The newsreels were shown in the cinema and in the early days they were silent, they ran for about four minutes and were issued biweekly. Even though during the early days the camera shots were taken from a stationary position, the Pathé newsreels captured events such as the suffragette Emily Davison being killed when she threw herself under the King’s Horse at the 1913 Derby.
During the First World War, the cinema newsreels were called the Pathé Animated Gazettes and for the first time this provided newspapers with competition. After 1918, British Pathé started producing a series of Cinemazines where the Newsreels were much longer and more comprehensive. After 1928, sound was introduced and by 1930, British Pathé were covering news, entertainment, sport, culture and women’s issues through programmes including the Pathétone Weekly, the Pathé Pictorial, the Gazette and Eve’s Film Review.
In 1947, the film assets of the successor companies of Pathé News, Inc. were purchased by Warner Brothers from RKO Radio Pictures, which had acquired them in 1931. Warners, as had RKO before them, continued to produce the theatrical newsreel Pathé News Film Library. Warners also produced a series of 38 theatrical short subjects, and 81 issues of the News Magazine of the Screen series, which added to the Pathé film properties and are now part of the company's extensive film library.
In 1956, Warner Bros. discontinued the production of the theatrical newsreel and sold the Pathé News film library, the 38 theatrical short subjects, the Pathé News Magazine of the Screen, the crowing rooster trade mark and the copyrights and other properties to Studio Films, Inc. — shortly thereafter named Pathé Pictures, Inc. — which subsequently relinquished the name and film properties of both companies to Pathé News, Inc.
Voiceover talent consisted of Bob Danvers-Walker, Dwight Weist, Dan Donaldson, André Baruch, and Clem McCarthy, among others. Other U.S. newsreel series included Paramount News (1927–1957), Fox Movietone News (1928–1963), Hearst Metrotone News/News of the Day (1914–1967), Universal Newsreel (1929–1967), and The March of Time (1935–1951).
Pathé eventually stopped producing the cinema newsreel in 1970 as they could no longer compete with television, however, the library lived on. Over its 80 year lifetime, it accumulated over 3,500 hours of filmed history, 90,000 news items and 12 million stills.
In 2002, partially funded by the National Lottery, the entire archive was digitised.

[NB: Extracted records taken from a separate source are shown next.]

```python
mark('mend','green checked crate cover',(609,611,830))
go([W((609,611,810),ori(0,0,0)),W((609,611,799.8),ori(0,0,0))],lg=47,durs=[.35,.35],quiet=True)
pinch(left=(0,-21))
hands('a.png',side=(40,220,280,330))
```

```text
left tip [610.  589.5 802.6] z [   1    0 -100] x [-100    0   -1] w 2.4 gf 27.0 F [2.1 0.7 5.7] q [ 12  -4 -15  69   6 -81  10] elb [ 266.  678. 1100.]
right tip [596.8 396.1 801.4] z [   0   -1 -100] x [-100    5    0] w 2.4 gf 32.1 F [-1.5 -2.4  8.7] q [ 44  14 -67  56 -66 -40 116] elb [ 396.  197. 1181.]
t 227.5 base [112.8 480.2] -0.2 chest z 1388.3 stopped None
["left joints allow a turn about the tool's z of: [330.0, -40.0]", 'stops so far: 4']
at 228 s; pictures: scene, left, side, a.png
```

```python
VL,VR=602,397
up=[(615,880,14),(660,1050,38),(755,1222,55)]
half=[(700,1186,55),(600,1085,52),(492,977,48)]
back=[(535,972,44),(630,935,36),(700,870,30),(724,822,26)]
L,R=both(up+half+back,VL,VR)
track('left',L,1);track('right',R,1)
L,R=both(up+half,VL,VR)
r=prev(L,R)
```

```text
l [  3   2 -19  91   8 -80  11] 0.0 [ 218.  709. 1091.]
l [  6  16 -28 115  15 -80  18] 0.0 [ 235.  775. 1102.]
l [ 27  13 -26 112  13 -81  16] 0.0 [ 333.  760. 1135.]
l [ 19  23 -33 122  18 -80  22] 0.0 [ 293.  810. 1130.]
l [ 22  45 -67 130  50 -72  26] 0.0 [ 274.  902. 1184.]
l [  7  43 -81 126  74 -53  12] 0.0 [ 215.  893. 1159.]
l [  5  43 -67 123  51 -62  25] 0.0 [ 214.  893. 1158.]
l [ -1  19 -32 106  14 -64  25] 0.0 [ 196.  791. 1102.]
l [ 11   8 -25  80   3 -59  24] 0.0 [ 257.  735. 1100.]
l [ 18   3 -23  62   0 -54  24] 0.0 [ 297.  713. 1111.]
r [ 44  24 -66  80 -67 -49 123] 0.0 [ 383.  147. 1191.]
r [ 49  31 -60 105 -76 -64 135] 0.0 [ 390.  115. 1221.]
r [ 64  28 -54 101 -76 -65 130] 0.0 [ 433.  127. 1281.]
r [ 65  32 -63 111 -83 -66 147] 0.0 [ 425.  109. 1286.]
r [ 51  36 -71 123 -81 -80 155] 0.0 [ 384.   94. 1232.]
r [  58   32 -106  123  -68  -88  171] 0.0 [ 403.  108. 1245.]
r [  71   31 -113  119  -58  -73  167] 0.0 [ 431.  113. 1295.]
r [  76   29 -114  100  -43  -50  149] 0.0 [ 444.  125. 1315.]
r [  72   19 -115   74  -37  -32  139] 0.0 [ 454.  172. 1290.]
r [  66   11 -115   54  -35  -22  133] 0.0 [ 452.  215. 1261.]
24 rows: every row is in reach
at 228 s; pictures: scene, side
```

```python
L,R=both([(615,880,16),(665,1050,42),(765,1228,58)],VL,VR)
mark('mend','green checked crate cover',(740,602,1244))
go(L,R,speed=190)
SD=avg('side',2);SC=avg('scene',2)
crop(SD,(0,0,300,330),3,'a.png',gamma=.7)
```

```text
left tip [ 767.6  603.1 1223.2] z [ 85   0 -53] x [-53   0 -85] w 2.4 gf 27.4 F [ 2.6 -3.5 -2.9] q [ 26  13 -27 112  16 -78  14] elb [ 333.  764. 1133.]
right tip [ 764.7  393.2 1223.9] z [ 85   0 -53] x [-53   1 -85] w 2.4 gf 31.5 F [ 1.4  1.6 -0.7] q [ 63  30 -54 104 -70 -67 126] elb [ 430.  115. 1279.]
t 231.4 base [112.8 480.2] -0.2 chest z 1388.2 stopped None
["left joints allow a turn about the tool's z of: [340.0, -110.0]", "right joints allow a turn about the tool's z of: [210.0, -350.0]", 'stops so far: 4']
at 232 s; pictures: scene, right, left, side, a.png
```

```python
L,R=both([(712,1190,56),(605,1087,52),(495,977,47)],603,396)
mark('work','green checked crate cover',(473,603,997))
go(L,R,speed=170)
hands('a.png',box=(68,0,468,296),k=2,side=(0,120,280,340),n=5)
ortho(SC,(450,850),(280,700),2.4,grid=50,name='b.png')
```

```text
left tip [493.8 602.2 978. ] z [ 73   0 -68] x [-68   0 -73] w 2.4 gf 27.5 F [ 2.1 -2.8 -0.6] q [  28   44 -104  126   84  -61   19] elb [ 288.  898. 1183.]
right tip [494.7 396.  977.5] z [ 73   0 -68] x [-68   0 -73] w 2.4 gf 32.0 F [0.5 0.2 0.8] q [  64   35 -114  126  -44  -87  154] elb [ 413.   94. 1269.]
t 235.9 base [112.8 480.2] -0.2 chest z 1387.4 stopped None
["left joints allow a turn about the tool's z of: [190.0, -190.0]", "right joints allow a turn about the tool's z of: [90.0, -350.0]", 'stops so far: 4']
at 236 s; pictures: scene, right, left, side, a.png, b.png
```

British Pathé produced a number of programmes and series as well as newsreels, such as Pathé Eve and Astra Gazette. In 2010 BBC Four reversioned the 1950s Pathé series Time To Remember, which was narrated by the actor Stanley Holloway,[1] and broadcast it as a thematic 12-part series.[2]
In May 2010 The Guardian was given access to the British Pathé archive, hosting topical videos on their website guardian.co.uk.[3]
In November 2010 The Daily Mail gave its readers free DVDs of the seven part British Pathé series A Year To Remember: The War Years. The series comprised seven discs, each focusing on a different year from 1939–1945.[4]
From March 2010, British Pathé relaunched its archive as an online entertainment site, making Pathé News a service for the public as well as the broadcasting industry.[5]
In August 2011, British Pathé launched a YouTube channel. [6]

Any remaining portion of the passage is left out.